Los restos de la bomba iban a ser difíciles de limpiar.
Paul Kaifman se abrió la bragueta del pantalón y trató de masturbarse. Apretó su sexo con fuerza mientras sus ojos no se despegaban de la rubia oriunda de Utah que ahora, vestida de sexy granjera, se abría la blusa ofreciendo nuevamente su par de tetas. La chica era guapa, su cuerpo acogedor, el hotel silencioso, la situación no podía ser mejor. Una buena paja, terminar de leer algo y apagar la luz. Algo que de hecho hacía con agendada frecuencia. Pero nada. Por más que presionaba, su pene no consiguió levantarse.
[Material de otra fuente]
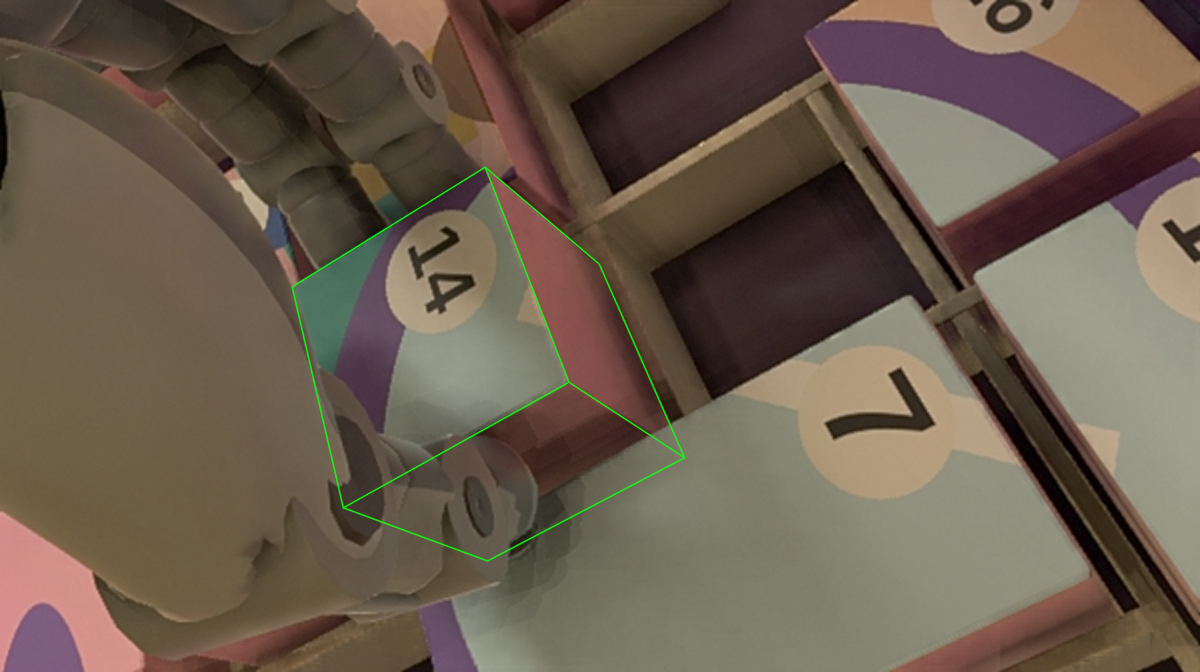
Jaime Bergman masturbándose en la ducha era motivador suficiente para cualquier hombre en su situación, pero él no podía. No era que no tuviera ganas, era simplemente que a pesar del bamboleo constante de los senos de la rubia, no podía olvidarse de la reciente conversación con su hijo. “¿Hace cuanto tiempo que no te acuestas con alguien? Mi padrastro dice que no sería nada de raro que un día de estos salieras del closet”. Paul siempre se había culpado por no haber estado junto a su hijo mientras este crecía. Confundió el ser padre con comprarle regalos caros y pagarle viajes a Europa y Miami. Y así ocurrió, donde pecas pagas rezaba un dicho popular. Para su hijo, él no era otra cosa que una figura casual, de la cual incluso podía burlarse en compañía de su padre adoptivo. Pensó que de ser posible retrocedería en el tiempo. No sabía para qué. Estaba seguro que volvería a cometer los mismos errores.
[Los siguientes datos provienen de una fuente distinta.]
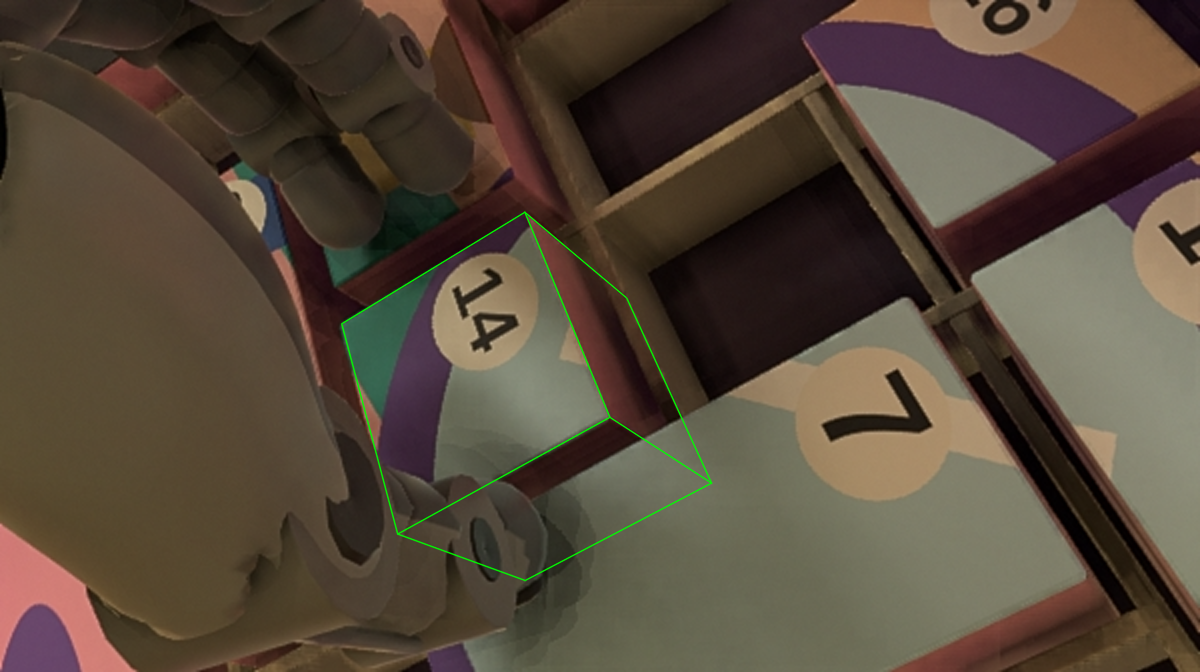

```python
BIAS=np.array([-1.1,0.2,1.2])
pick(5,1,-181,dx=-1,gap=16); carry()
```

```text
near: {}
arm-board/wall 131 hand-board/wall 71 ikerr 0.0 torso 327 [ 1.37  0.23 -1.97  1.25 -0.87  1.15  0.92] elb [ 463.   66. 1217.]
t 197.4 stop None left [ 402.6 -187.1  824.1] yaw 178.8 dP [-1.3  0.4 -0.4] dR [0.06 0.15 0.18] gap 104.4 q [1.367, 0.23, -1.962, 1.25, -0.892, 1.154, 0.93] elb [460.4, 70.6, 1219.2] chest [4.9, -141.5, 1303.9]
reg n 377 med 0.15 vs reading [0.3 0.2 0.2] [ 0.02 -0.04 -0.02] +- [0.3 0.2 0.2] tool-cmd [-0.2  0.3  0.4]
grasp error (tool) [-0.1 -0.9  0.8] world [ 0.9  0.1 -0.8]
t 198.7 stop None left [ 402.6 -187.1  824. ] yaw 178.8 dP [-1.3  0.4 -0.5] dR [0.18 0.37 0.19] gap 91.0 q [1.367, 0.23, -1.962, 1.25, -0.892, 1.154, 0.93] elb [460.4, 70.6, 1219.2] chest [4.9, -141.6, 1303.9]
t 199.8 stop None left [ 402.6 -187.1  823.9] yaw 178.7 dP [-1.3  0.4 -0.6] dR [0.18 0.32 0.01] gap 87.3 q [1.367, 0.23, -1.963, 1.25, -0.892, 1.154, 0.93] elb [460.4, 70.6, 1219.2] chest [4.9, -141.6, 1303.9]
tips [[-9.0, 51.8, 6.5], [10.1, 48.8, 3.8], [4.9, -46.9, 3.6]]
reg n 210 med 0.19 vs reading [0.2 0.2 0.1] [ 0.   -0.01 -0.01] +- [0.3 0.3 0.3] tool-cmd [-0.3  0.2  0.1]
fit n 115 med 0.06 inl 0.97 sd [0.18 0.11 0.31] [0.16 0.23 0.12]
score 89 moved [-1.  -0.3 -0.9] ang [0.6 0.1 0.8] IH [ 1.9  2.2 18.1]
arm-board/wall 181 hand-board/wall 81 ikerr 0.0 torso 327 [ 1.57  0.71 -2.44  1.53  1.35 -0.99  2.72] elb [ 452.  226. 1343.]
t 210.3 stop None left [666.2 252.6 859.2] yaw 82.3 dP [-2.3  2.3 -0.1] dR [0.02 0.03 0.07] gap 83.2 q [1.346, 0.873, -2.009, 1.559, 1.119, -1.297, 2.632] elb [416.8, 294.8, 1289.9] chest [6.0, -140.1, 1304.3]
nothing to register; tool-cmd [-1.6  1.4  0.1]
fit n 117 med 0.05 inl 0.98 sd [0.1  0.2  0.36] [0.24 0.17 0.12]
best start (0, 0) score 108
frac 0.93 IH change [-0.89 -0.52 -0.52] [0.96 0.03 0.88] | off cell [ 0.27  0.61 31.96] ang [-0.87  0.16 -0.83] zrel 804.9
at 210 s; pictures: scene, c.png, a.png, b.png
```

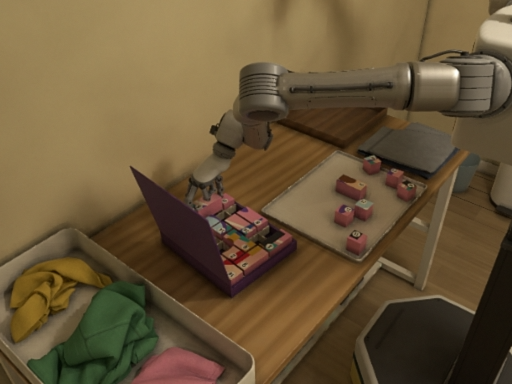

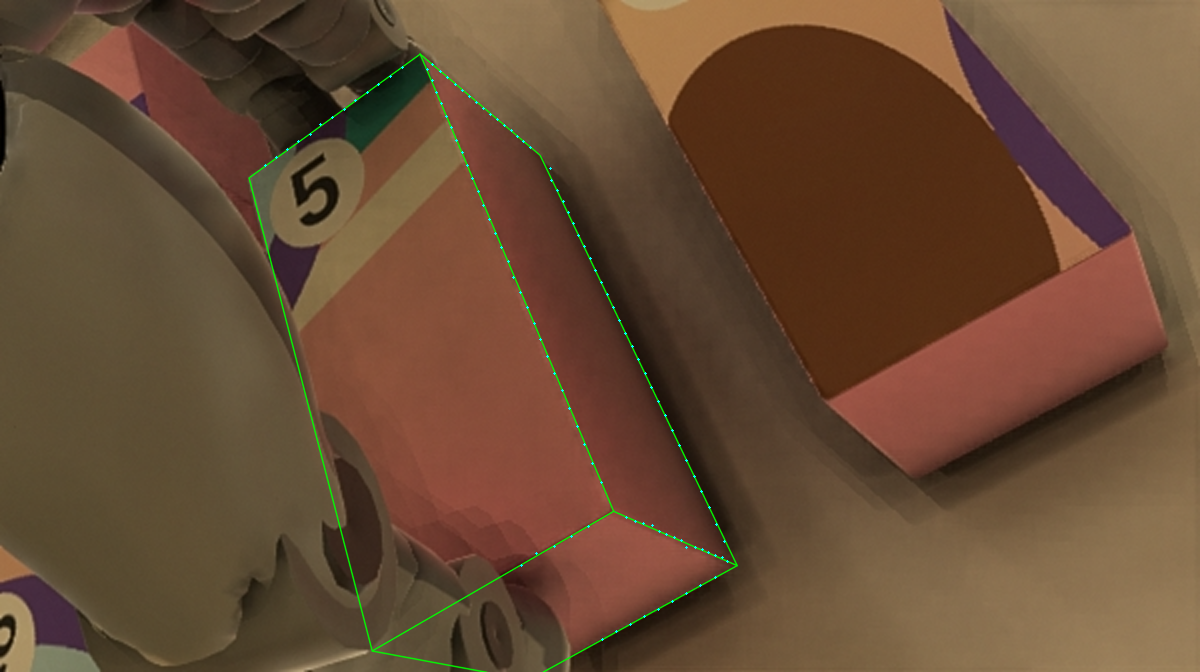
Jaime Bergman hablaba de su hombre ideal, mientras bailaba desnuda en una especie de galpón lleno de mangueras que la mojaban su cuerpo con fuerza. Wet & Wild, así se llamaban esos especiales de Playboy. Paul Kaifman tenía varios en VHS. Pensó en la última vez que había hecho el amor. Recordaba exactamente la fecha, un martes de junio hacía diez años, pocos meses antes de separarse de Cecilia. No fue con ella. La chica se llamaba Laura, tenía varios años menos que él y un cabello largo y rubio, muy parecido al de la rubia modelo de Playboy que seguía mojándose en la pantalla del televisor.
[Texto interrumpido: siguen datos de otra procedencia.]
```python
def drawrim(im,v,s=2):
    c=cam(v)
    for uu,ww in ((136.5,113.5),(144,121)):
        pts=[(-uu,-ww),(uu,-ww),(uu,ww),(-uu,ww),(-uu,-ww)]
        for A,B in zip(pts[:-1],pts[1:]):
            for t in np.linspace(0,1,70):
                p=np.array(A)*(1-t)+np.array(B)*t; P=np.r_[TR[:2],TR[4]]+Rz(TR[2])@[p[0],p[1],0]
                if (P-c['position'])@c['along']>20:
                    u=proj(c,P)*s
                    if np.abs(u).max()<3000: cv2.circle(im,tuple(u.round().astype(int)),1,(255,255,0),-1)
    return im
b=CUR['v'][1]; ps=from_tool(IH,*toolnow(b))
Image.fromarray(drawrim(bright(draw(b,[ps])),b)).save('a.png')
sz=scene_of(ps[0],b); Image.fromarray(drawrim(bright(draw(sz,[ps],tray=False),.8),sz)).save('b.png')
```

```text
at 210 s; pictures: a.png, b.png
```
Dieron tres golpes a la puerta. Paul pensó que había sido imaginación suya, sensación que se esfumó cuando los golpes se repitieron, nuevamente en una cadencia de a tres. Apuntó el control remoto y bajó el volumen del televisor, se subió los pantalones y saltó de la cama. No era muy tarde, debía de ser alguien del hotel con algún recado u oferta de algún tipo de servicio nocturno. Se equivocó. No era nadie del hotel. Los golpes se sucedieron por tercera vez. Paul abrió la puerta y con sorpresa vio que allí, parada en el pasillo del quinto piso, lo miraba la mujer del comedor. La chica de pelo castaño, pecas desordenadas y ojos café. La misma que su hijo, le había asegurado, pasó toda la cena viéndolo, La misma con la cual había compartido una fugaz sonrisa poco antes de que Daniel le dijera que estaba atrasado, que se iba a juntar con unos amigos y que otro día terminaban la conversación.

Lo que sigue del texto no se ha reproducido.